Родолад. Мир славянской женщины - страница 6



Четыре раза в год более широко открываются врата Вырия к миру Явы. В этот час предки обходят роды свои, осматривают, хорошо ли хозяйничают внуки их, верно ли суть Богов понимают и детей своих научают. И должны мы, как праздника великого, ожидать прихода их на дворы наши, убирая при этом и украшая дома свои. Предки светлые, находясь в Вырии, берегут нас в Яве. Между нами есть связь нерушимая, если поминаем мы предков родных постоянно, тогда имеют они силу оберегать нас и святыни наши от душ темных. Но если забыл кто про род свой, от силы родовой отвернувшись, – сам по жизни идет. И тяжек путь тот, ибо Боги и Предки от души той отворачиваются.

В начале ноября Предки приходили в гости к детям своим. Осенний туман стелился над сонной землей. Молодая пара в белом наряде, подняв руки к небу, звала Предков. Рядом, опершись на посох, стоял старый седой дед, который молча наблюдал за их действиями. Или от женского призыва, или от пылких слов молодого мужа открылось небо, и усмотрели они, как из него вышли светлые мужи и женщины родов Гордана и Цвитаны, став перед молодыми. И сам Велес стоял посредине. Молодая женщина всматривалась в душу пращуров своих. Как будто золотым сверканием над туманом плыли фигуры, и, если прислушаться, можно было услышать от них легкое журчание, как будто ручей спрятался где-то под листьями ежевики.

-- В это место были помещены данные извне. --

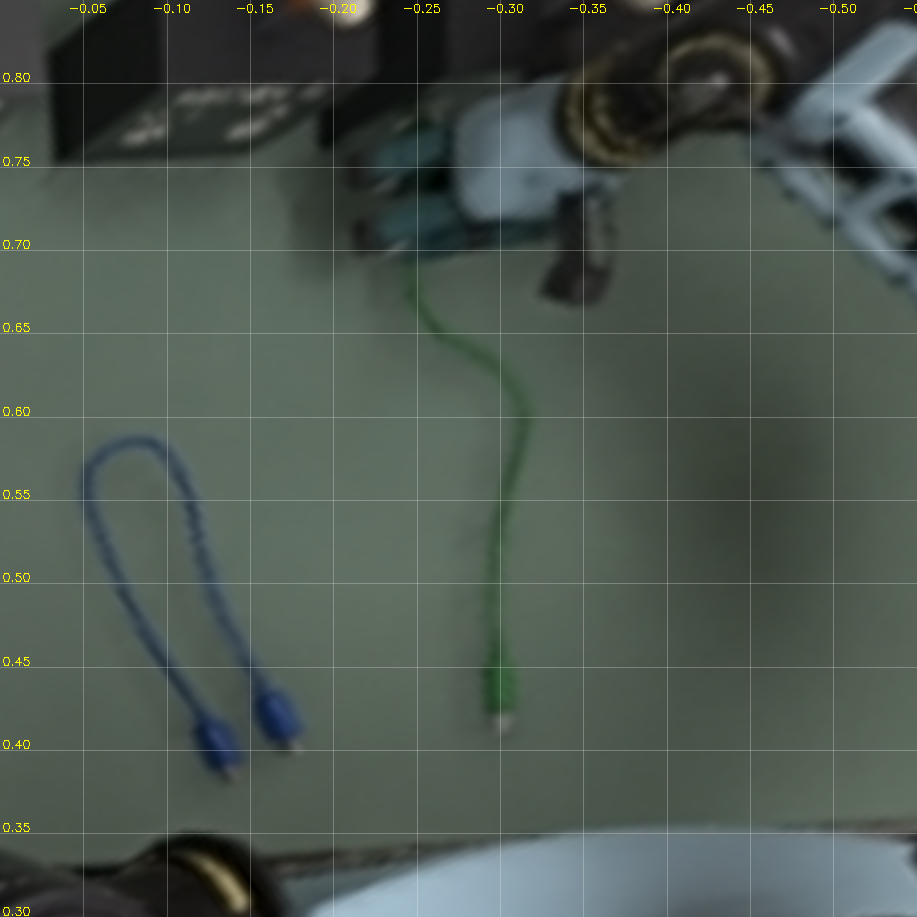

Когда все вышли из-за туч, Волхв обратился к Велесу: «Велесе, Отче наш! Ты принес отрочат на землю нашу, из которых Род наш начался. Зову тебя, чтобы позволил молодым нашим, Гордану и Цвитане, привести в род их ребенка достойного». Велес улыбнулся и молвил: «Волхве Древославе, я лишь перевожу души из Навы в мир Явы. Если душа, которую они зовут, не обремененная поступками недостойными и Карна и Доля позволят – переведу, и Матушка Лада вложит в лоно внучки нашей, Цвитаны, душу ребенка будущего».

«Благодарю, Велесе-Отче», – раздался голос старого волхва.

Третий раз звали душу за три дня до зачатия ее в мире земном. 21 июня, когда солнце начинает приобретать наибольшую силу, взывали родители к Вырию. Но перед тем в доме женщина наводила наилучший порядок, словно писанка, светился дом чистотой. Обращалась женщина к Ладе и Мокоше с молитвами и заговорами всякими. А затем в каждом уголке зажигала веточку чабреца сушеного и липецы (цветов любви вечной), а листочки любистока и винограда бросала под кровать вместе с пшеничными колосьями. На Покутье, возле образов божьих – Лады и Сварога – должны стоять свежие цветы. Ладыны цветы – это розы и рожи. Когда цветы вяли, их лепестки высушивали на солнце, измельчали, добавляли душистые смолы, и маленькие пучки трав поджигали, чтобы те дымили в Красном углу.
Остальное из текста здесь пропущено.